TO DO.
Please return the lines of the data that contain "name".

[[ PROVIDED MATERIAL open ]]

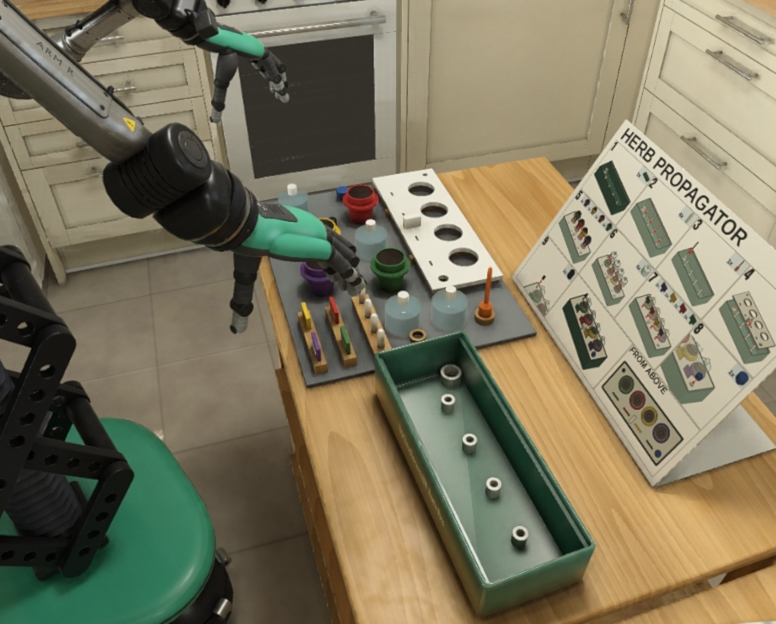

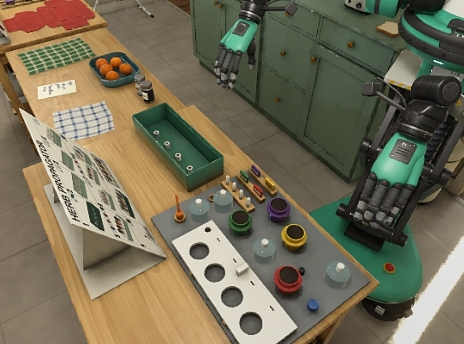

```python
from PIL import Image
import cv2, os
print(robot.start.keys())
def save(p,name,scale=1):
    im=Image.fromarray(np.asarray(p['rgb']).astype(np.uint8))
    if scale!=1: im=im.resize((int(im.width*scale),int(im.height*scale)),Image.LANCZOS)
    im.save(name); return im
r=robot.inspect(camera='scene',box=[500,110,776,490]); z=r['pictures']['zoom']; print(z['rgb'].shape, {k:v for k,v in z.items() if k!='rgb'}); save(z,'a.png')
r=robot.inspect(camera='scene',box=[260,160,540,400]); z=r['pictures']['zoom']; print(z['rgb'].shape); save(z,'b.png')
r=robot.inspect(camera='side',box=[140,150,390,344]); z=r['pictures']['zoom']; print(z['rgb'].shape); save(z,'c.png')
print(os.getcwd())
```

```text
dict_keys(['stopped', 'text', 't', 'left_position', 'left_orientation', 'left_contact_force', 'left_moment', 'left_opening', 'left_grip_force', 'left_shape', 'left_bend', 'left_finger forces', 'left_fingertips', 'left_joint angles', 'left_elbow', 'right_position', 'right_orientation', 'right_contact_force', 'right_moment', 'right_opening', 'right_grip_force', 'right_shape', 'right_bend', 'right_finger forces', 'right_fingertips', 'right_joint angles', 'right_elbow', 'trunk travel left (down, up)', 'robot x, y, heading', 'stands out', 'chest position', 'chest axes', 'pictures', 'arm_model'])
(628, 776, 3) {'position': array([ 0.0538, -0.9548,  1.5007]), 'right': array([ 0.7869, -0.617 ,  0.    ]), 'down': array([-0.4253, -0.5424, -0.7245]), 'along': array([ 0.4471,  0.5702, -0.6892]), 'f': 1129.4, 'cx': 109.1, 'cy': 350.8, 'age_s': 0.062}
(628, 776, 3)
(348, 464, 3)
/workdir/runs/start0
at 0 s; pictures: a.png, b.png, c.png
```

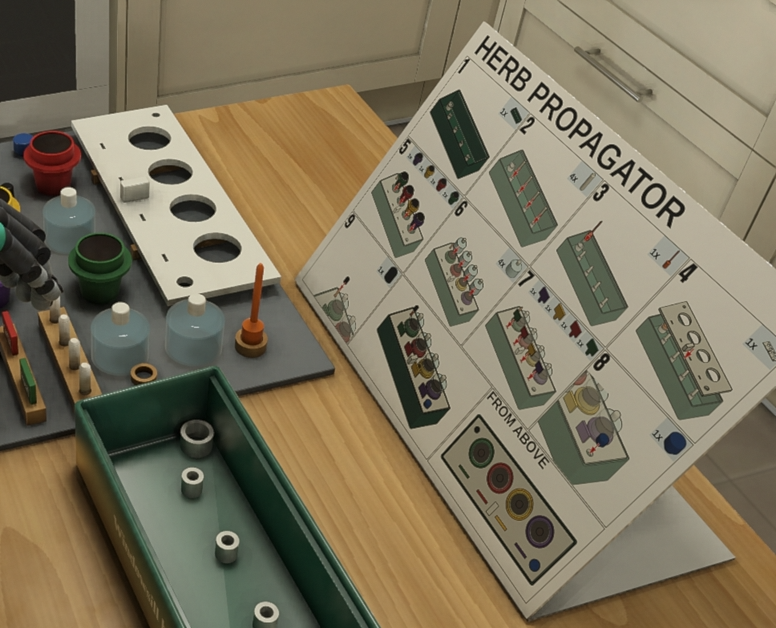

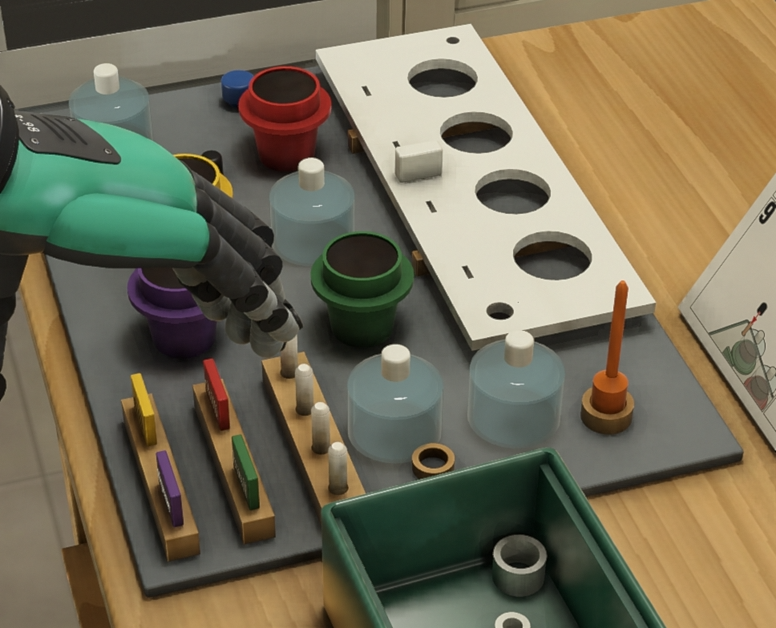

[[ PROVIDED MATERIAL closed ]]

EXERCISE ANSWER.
def save(p,name,scale=1):
    im.save(name); return im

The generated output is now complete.